Бартль одаривает меня своим обычным скептическим взглядом.
— Да мне по барабану, господин обер-лейтенант! — выдает он, наконец.
После чего интересуется, как это я смог узнать в ошлепках на дороге жевательную резинку.
— Я видел точно такие же пятна в Риме, на мраморных ступенях — марки Wrigley!
— Вы были в Риме, господин обер-лейтенант?
— Да, сразу после экзамена на аттестат зрелости.
— Ну, так-то конечно, Вы знаете в этом толк, господин обер-лейтенант!
— Потому что я был в Риме после моего экзамена на аттестат зрелости?
— Нет, господин обер-лейтенант, — заикается Бартль. — Я имел в виду — Вы знаете янки!
— Жевательная резинка, думаю, входит у янки в продовольственное снабжение войск! И потому делает их произношение довольно своеобразным. Без жевательной резинки в пасти они, наверное, вовсе не смогли бы договариваться о чем бы то ни было.
— С ума сойти! — удивляется Бартль.
Nogent-sur-Vernisson — так называется местечко, которое мы должны проехать последним.
Ладно: Пропади все пропадом, но сейчас я испытываю сильный голод и жажду. Неудивительно: Вчера едва лишь перекусил, а сегодня с утра во рту ни маковой росинки.
А потому: Найти съезд и исчезнуть с дороги.
Обнаруживаем маленькую рощицу, которая дает нам хорошее укрытие, и Бартль неспешно принимается за работу.
Только не нервничать!
Но вскоре я испытываю беспокойство и разворачиваю свою карту, которая все больше становится менее читаемой: Определяю по карте, что мы, если будем двигаться и дальше прямо, прибудем в Фонтенбло — и тут я нахожу Версаль.
Меня так и подмывает: Если мы сделаем маленький обход, всего лишь немного свернем на запад, то я смогу связать друг с другом два знаменитых имени: Fontainebleau и Versailles. Эти названия звучат так же великолепно как названия замков у Loire.
Я даже могу обосновать такой маршрут: Мол, хочу прибыть в Париж рано утром. Если уж явлюсь пред светлые очи Бисмарка, то должен быть свежим, хотя бы наполовину. Городской замок нашего отделения пропаганды стоит на западе. Версаль тоже.
Решено: мы прибудем с запада.
Заехать ли в Париже по-быстрому на старую квартиру Симоны? Но как обосновать причину своего визита на Rue Toricelli? Консьержка здорово испугается, если я появлюсь перед ней на этом возвышении… Кроме того, думаю, у нее нет никаких вестей от Симоны.

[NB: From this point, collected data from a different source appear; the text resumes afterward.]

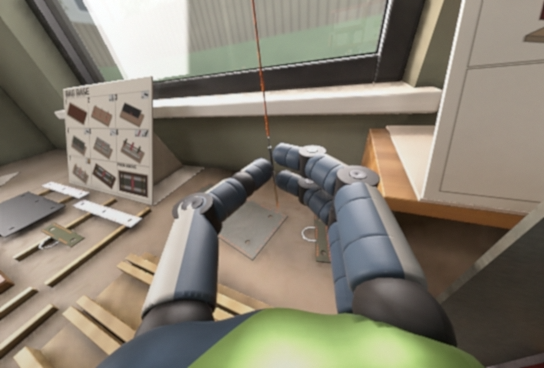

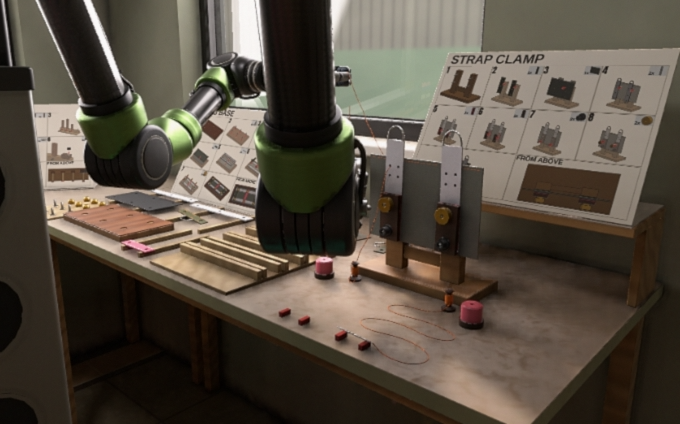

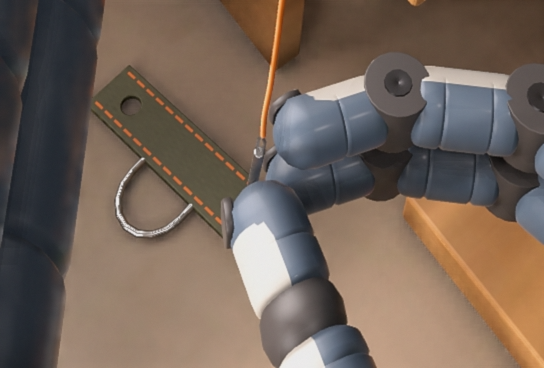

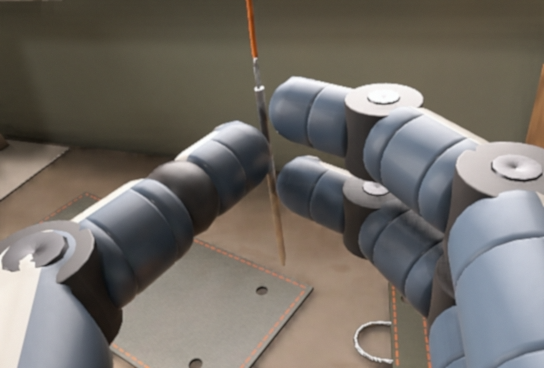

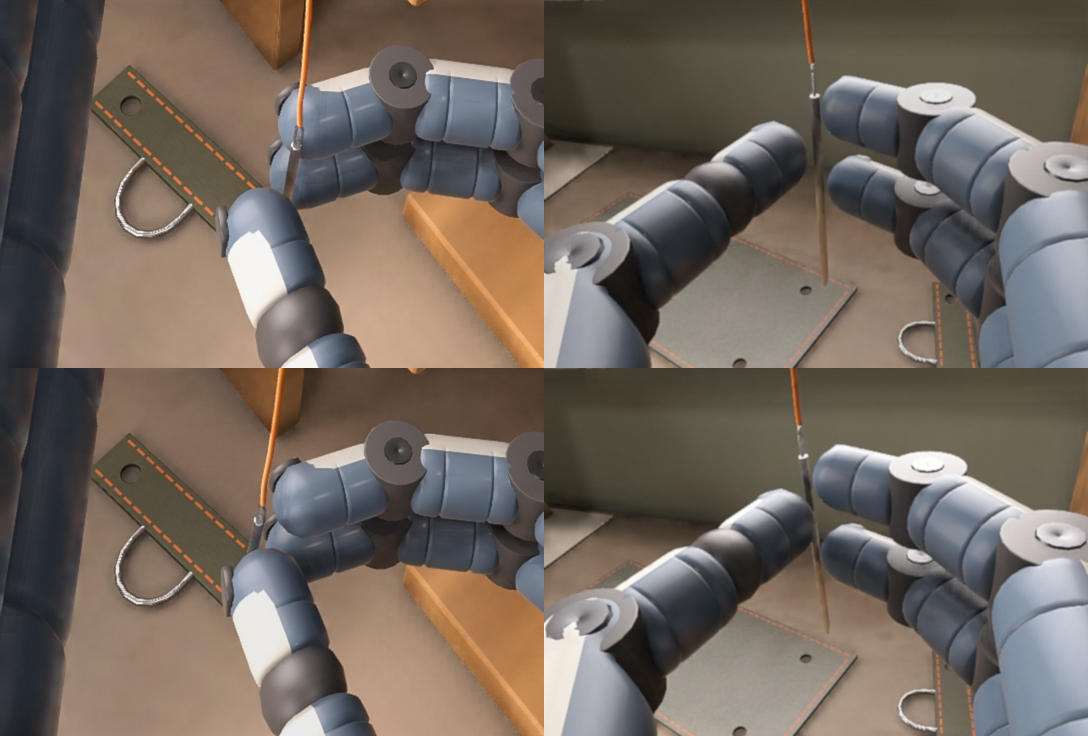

Тогда лучше заехать к портному Динару. Он без сомнения, может знать что-либо, мне даже кажется, что он является членом Resistance, наверное, даже его шефом…
А что, если он тоже попал в лапы гестапо?
Все бы отдал, чтобы поговорить сейчас со Стариком и получить его совет!
Мои мысли кружат как бешенные вокруг Симоны: Симона — шпионка на службе собственного отца?! Вижу себя идущим с Симоной и ее отцом по Boulevard de Chapelle между множества предупредительных пешеходов, проходящим мимо рекламных тумб с афишами и объявлениями, и двух пожилых мужчин в роли человека-рекламы — к портному Динару.
А вот вижу меня и Симону, и отца Симоны и этого сомнительного портного в его ателье: Я должен позволить примерить на себя смокинг для «apres la guerre». Сумасшедшая идея Симоны! На кой черт нужен мне этот смокинг? Только лишь потому, что у этого портного, которого отец Симоны выдает за своего друга, еще есть хороший материал для смокинга?
Теперь я, конечно, понимаю, что там было нечто иное в той игре! Я, добродушный осел, должен был быть продемонстрирован по-настоящему: Морской офицер, в звании лейтенанта артиллерии морского флота, а на самом деле военный корреспондент — довольно интересный объект…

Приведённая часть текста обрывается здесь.